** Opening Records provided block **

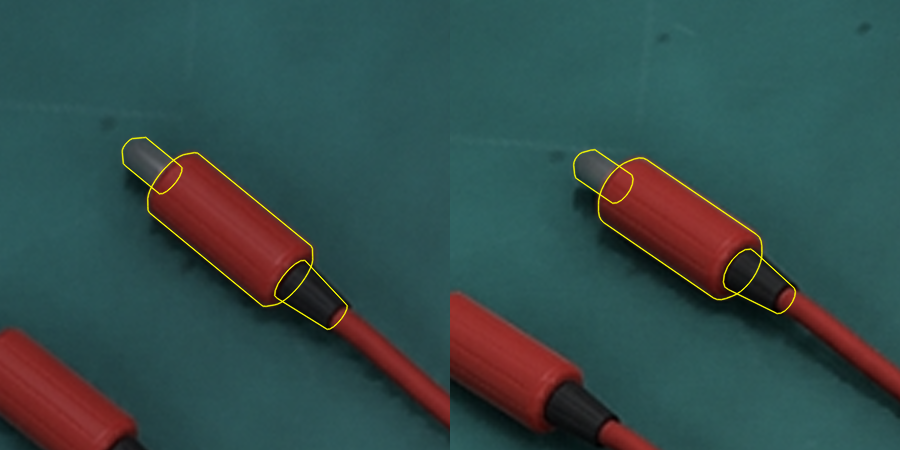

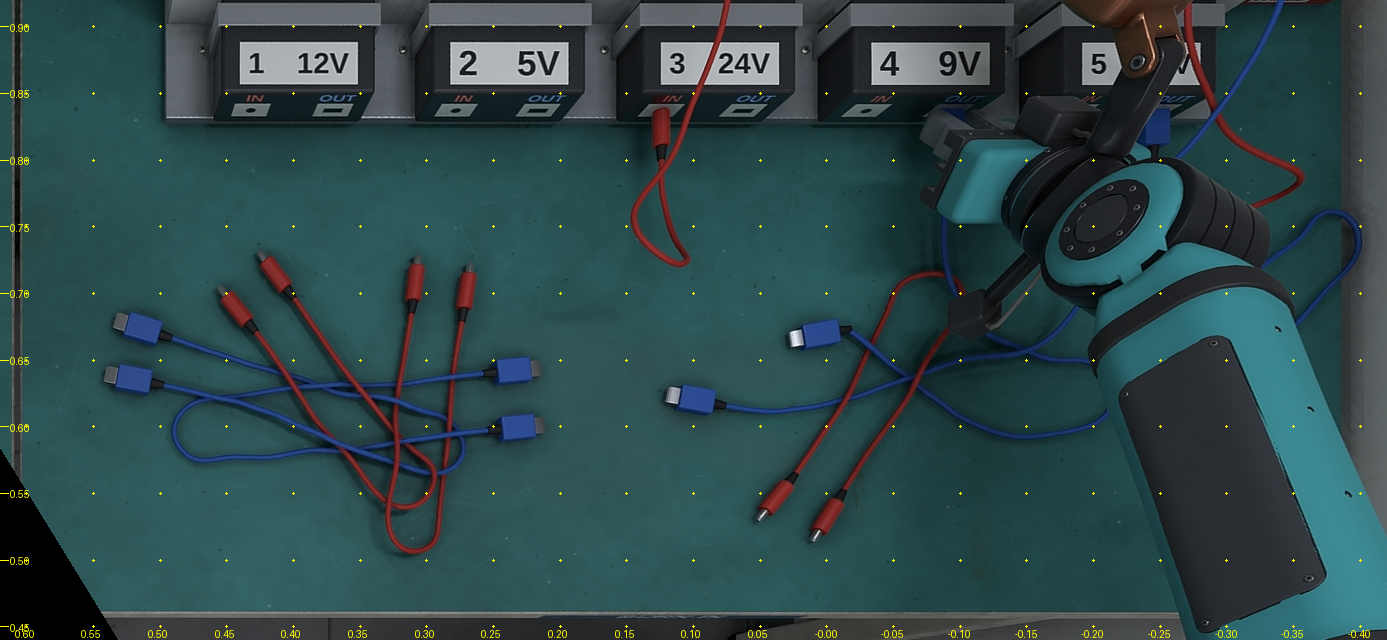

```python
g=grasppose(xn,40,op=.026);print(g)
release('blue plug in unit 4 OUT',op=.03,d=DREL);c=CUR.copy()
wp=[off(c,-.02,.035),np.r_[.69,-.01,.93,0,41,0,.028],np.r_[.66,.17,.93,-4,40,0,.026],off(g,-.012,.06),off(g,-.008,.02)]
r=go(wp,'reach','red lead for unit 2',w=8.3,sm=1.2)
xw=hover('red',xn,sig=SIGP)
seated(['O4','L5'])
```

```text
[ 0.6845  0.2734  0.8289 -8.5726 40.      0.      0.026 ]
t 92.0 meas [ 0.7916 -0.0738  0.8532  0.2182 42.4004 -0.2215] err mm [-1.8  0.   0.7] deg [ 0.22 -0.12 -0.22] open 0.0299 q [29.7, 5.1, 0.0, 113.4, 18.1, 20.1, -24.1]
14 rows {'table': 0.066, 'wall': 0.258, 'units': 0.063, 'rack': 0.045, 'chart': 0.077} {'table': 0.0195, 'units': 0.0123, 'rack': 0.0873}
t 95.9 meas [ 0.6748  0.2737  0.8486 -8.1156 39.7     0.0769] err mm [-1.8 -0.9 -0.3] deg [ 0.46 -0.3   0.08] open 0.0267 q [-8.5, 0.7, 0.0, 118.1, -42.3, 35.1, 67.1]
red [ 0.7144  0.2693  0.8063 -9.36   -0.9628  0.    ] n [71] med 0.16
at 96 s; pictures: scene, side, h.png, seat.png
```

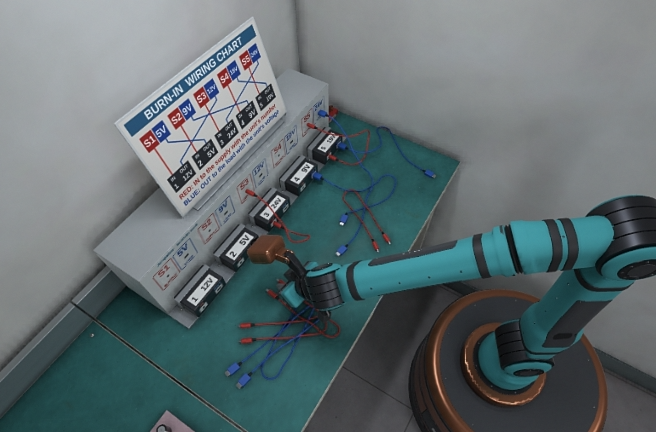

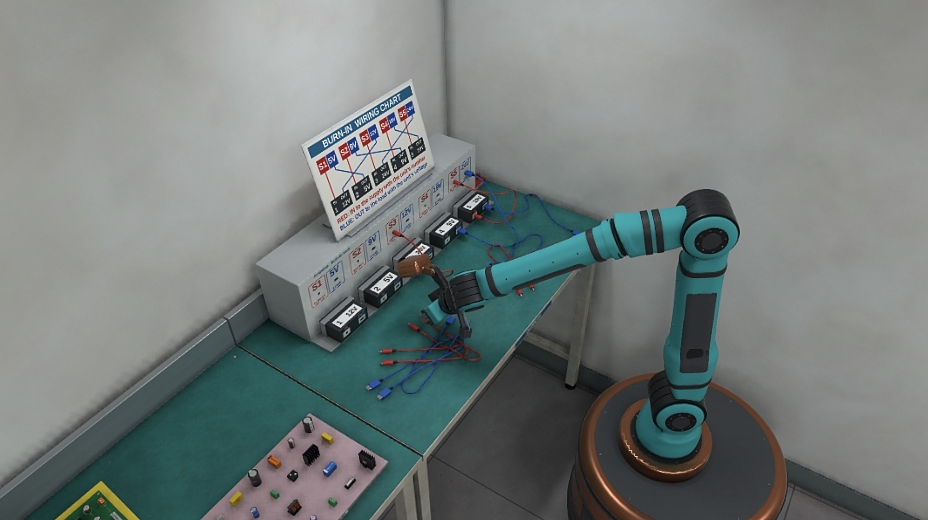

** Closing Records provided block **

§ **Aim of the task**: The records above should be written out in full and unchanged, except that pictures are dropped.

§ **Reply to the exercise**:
```python
g=grasppose(xn,40,op=.026);print(g)
release('blue plug in unit 4 OUT',op=.03,d=DREL);c=CUR.copy()
wp=[off(c,-.02,.035),np.r_[.69,-.01,.93,0,41,0,.028],np.r_[.66,.17,.93,-4,40,0,.026],off(g,-.012,.06),off(g,-.008,.02)]
r=go(wp,'reach','red lead for unit 2',w=8.3,sm=1.2)
xw=hover('red',xn,sig=SIGP)
seated(['O4','L5'])
```

```text
[ 0.6845  0.2734  0.8289 -8.5726 40.      0.      0.026 ]
t 92.0 meas [ 0.7916 -0.0738  0.8532  0.2182 42.4004 -0.2215] err mm [-1.8  0.   0.7] deg [ 0.22 -0.12 -0.22] open 0.0299 q [29.7, 5.1, 0.0, 113.4, 18.1, 20.1, -24.1]
14 rows {'table': 0.066, 'wall': 0.258, 'units': 0.063, 'rack': 0.045, 'chart': 0.077} {'table': 0.0195, 'units': 0.0123, 'rack': 0.0873}
t 95.9 meas [ 0.6748  0.2737  0.8486 -8.1156 39.7     0.0769] err mm [-1.8 -0.9 -0.3] deg [ 0.46 -0.3   0.08] open 0.0267 q [-8.5, 0.7, 0.0, 118.1, -42.3, 35.1, 67.1]
red [ 0.7144  0.2693  0.8063 -9.36   -0.9628  0.    ] n [71] med 0.16
at 96 s; pictures: scene, side, h.png, seat.png
```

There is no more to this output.